Todos os dias em que atravessava a cidade, Desigualdade encontrava outros garotos da sua idade, que moravam no Centro e estavam sempre correndo e brincando. Enquanto eles terminavam o Fundamental, Desigualdade com quatorze anos ainda estava na quarta série. O garoto pensava se alguma vez aqueles meninos haviam passado às dificuldades que ele era obrigado a suportar todos os dias.
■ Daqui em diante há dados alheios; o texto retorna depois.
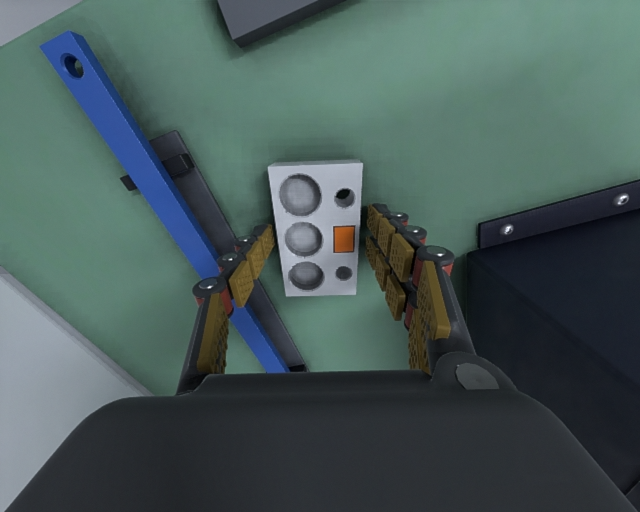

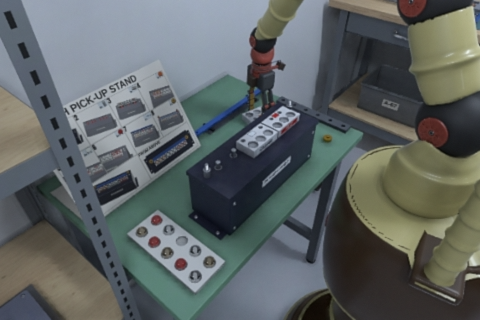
Um certo dia, caminhando entre os tiros da guerra civil instalada entre a polícia e os chefes do tráfico, conheceu uma garota diferente de todas as que havia encontrado em sua vida. Seus olhos sempre lacrimejantes, sua boca trêmula e a expressão de pavor, a faziam ser pessoa mais triste que ele já pode encontrar. Após uma apresentação rápida, mas solene, Desigualdade conheceu a Pobreza. Filha de africana com europeu, havia chegado ao Brasil com cinco anos, trazida por um navio de refugiados da Costa do Marfim. Pobreza vestia trapos, andava sempre descalça e quase nunca comia. Era magra, mas a barriga cheia de vermes mostrava uma situação insustentável.
As duas crianças tornaram-se amigas rapidamente. Tanto Desigualdade quanto a Pobreza eram ícones dos cidadãos da periferia, do continente africano, latino-americano, repleto de crianças sem perspectivas, jovens sem sonhos e adultos sem forças.
Muitos foram àqueles que encontraram os dois dizendo que iriam mudar as suas vidas, que iam transformá-los, mas os anos se passaram, os dois foram crescendo e percebendo que a almejada igualdade nunca o faria iguais aos meninos do Centro, mas que a riqueza, poderia atingir âmbitos diferentes em suas vidas.
Assim, através da alegria sempre presente na Comunidade, vendo tantas pessoas que dedicavam horas das suas vidas subindo o morro para dar aula de matemática para as crianças, jovens que em todo inverno entregavam diversos agasalhos para as famílias da redondeza e, sobretudo, vivendo relacionamentos verdadeiros que eram construídos nesses momentos aparentemente assistencialistas, mas que mostravam um compromisso de amor entre as pessoas, não suplantados por estamentos: O Rico e o Pobre, a partir dessas premissas, é que eles viam o quanto podiam claramente se considerar ricos de esperança, de força e da certeza de que, através de muita luta, sustentada por cada um que houvesse podido conhecê-los, teriam um fim diferente dos seus pais, que por falta de oportunidade, faleceram pelas calçadas, com fome e frio, sem alguma chance de mudar sua situação.